If the opinion in the Andrus case he construed as placing the burden of proof upon defendant thereby giving the legal presumption against suicide the effect of evidence, the effect of the opinion would be to set up a rule of law in Missouri which would operate as a denial of due process in violation of that clause of the Fourteenth Amendment as construed by both the Supreme Court of the United States and the Supreme Court of Missouri. Oxford v. St. Louis-San Francisco R. Co., 331 Mo. 53, 52 S.W.2d 983; McGlothin v. Thompson, Mo.Sup., 148 S.W.2d 558, loc. cit. 564; Western & Atlantic R. Co. v. Henderson, 279 U.S. 639, 49 S.Ct. 445, 73 L.Ed. 884, and cases there cited.

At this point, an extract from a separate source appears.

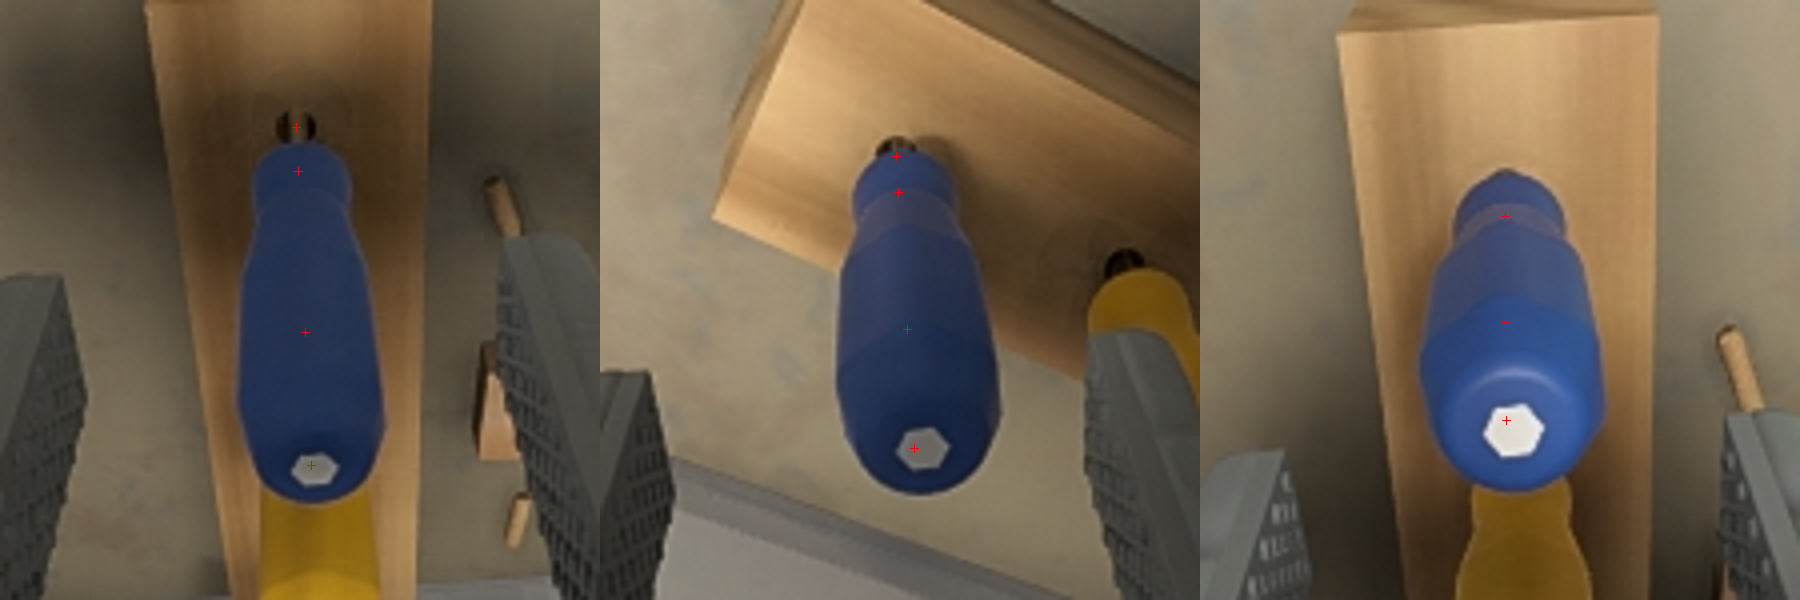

The presumption of sanity is well established in Missouri. Scales v. National Life & Accident Ins. Co., Mo. Sup., 212 S.W. 8; Fendler v. Roy, 331 Mo. 1083, 58 S.W.2d 459; Reliance Life Ins. Co. v. Burgess, 8 Cir., 112 F.2d 234, loc. cit. 239, and in the Federal Courts, New York Life Ins. Co. v. King, supra. That it is a presumption of law as distinguished from presumptions of fact, Finks v. Viking Refrigerators, Mo.App., 147 S.W.2d 124, and hence will not be considered as evidence, militates in plaintiff’s favor in this instance. Whether the presumption of sanity casts upon plaintiff the burden of going forward with the evidence on the question of sanity after it is definitely shown that death was self-inflicted need not be determined. It is decisive of this case that the burden of proof was not upon defendant to establish sanity; that plaintiff relies upon insanity to support her assertion that death was accidental; that the burden of proof rests with her to prove by the greater weight of the evidence this essential fact necessary to a recovery by her; that this burden never shifts; that although the legal presumption against suicide casts upon the party relying upon suicide the obligation to go forward with the evidence on the question of whether death was accidental or suicidal, the presumption against suicide does not place upon the party relying upon suicide as a defense the additional burden of proof of proving sanity as a necessary incident to proof of suicide, but that when the evidence is complete and the legal presumptions on suicide and sanity have gone out of the case, if the trier of the facts, aided by the knowledge which everyone possesses that human beings have an instinct for self-preservation and are usually sane, is unable to say whether death was the result of an insane or an intentional, rational act, the burden of proof has not been sustained and plaintiff may not recover upon the theory that accidental death has been established. 
      
       “The burden was on the defendant to prove that the death under such circumstances was intentional, and not accidental; that is, the burden would be upon the defendant, in a case of suicide, to prove that the insured was sane, and ■committed the act which took his life with the intention of committing suicide.” Andrus v. Business Men’s Ass’n, supra, 223 S.W. loc. cit. 74.
     
      
       New York Life Ins. Co. v. King, 8 Cir., 93 F.2d 347, loc. cit. 353.
      
     
      
       Reynolds v. Maryland Casualty Co., 274 Mo. 83, 201 S.W. 1128.